Les mercredis du cinéma – Kelly Lambiel
Avec ce deuxième film présenté hors compétition au festival de Cannes, Nicolas Bedos nous prouve que malgré son peu d’expérience, il a déjà l’étoffe d’un grand cinéaste. Et ce, pas seulement parce qu’il fait preuve de talent en écrivant et en réalisant à la fois. Ou parce que, comme c’est le cas pour tous les audacieux, sa personne ou sa plume, c’est selon, suscitent la controverse. Ni même, enfin, parce qu’on voit déjà poindre le tourment de l’artiste qui s’évertue à épuiser certaines obsessions et thématiques récurrentes. S’il gagne nos faveurs, c’est avant tout parce que ses comédies aigres-douces sont à l’image de la vie, drôlement tristes et tristement belles.
Nostalgie, quand tu nous tiens
C’est bien connu, «c’était mieux avant». Alors, lorsque son fils lui offre la possibilité de remonter le temps, malgré quelques hésitations, Victor, interprété par un Daniel Auteuil que je n’ai jamais vu si touchant, finit par accepter. Et quand on voit le portrait cynique, à peine caricatural, que le réalisateur dessine de notre société hyperconnectée et superficielle, on comprend pourquoi.
Sans emploi, fraîchement quitté par son épouse Marianne (sublime Fanny Ardant!), c’est la journée du 16 mai 1974 précisément qu’il choisit de revivre. Grâce à une mise en scène sur mesure et au perfectionnisme extrême d’Antoine (Guillaume Canet), l’illusion est presque parfaite.
Rendre visibles les artifices
Bien que conscient qu’il se trouve dans une reconstitution, Victor est troublé. Certes, le décor menace de s’effondrer, les comédiens s’écartent parfois du texte, les projecteurs sont trop visibles et on fait pleuvoir à la demande; mais la rencontre, elle, n’en est que plus réelle.

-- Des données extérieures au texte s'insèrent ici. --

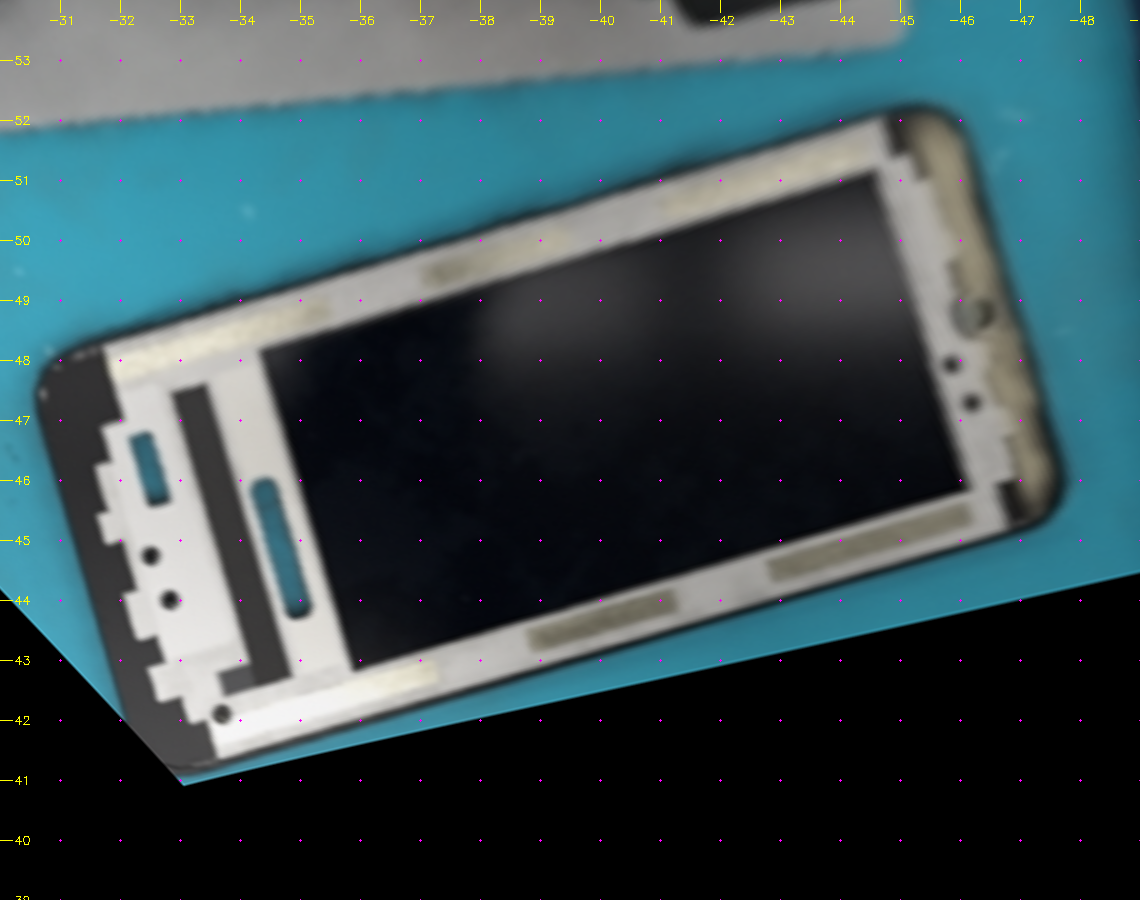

Ce n’est pas son grand amour qui pousse la porte de la belle époque et tout ne se déroule pas exactement comme ç’avait été le cas quarante ans plus tôt dans ce petit café de Lyon. Toutefois, la belle Margot (Doria Tillier), dans son rôle de Marianne, sait trouver les mots qui offrent une nouvelle vie aux souvenirs surannés.
Ingénieuse mise en abyme
Seulement, on ne peut pas vivre dans le passé. Cette Marianne n’est plus, ce Victor non plus. Tout est faux et, pourtant, tout est vrai. Comme au théâtre, comme au cinéma. Du rire aux larmes, des larmes au rire, entre réactions grotesques, répliques acerbes et moments de grâce, Bedos nous contraint à un rythme effréné. Joue avec nos sentiments.
Grâce à un scénario tour à tour subtil et lourdaud, les envolées lyriques et autres instants d’émotion se voient constamment brisés par des phrases incisives et des répliques assassines. «Stop, c’est trop beau pour être vrai», semble-t-il nous lancer, «on est dans un film, il faut que ça ressemble à la vie.»
Une distanciation efficace
Alors, oui, les personnages sont impulsifs, exubérants (magnifiques!) et cette propension à renverser les situations de façon ubuesque pourrait donner au film des airs invraisemblables et nous sortir de la trame, mais c’est justement ce qui m’a permis, à moi, d’y entrer.
Aristote avait raison. De l’histoire fictive et désabusée de Marianne et Victor, mêlée à celle, plus passionnée d’Antoine et Margot, ce que je garde, c’est l’idée qu’il faut aimer les êtres et non ce qu’ils ont été, qu’il faut aimer l’amour et non l’idée qu’on s’en fait.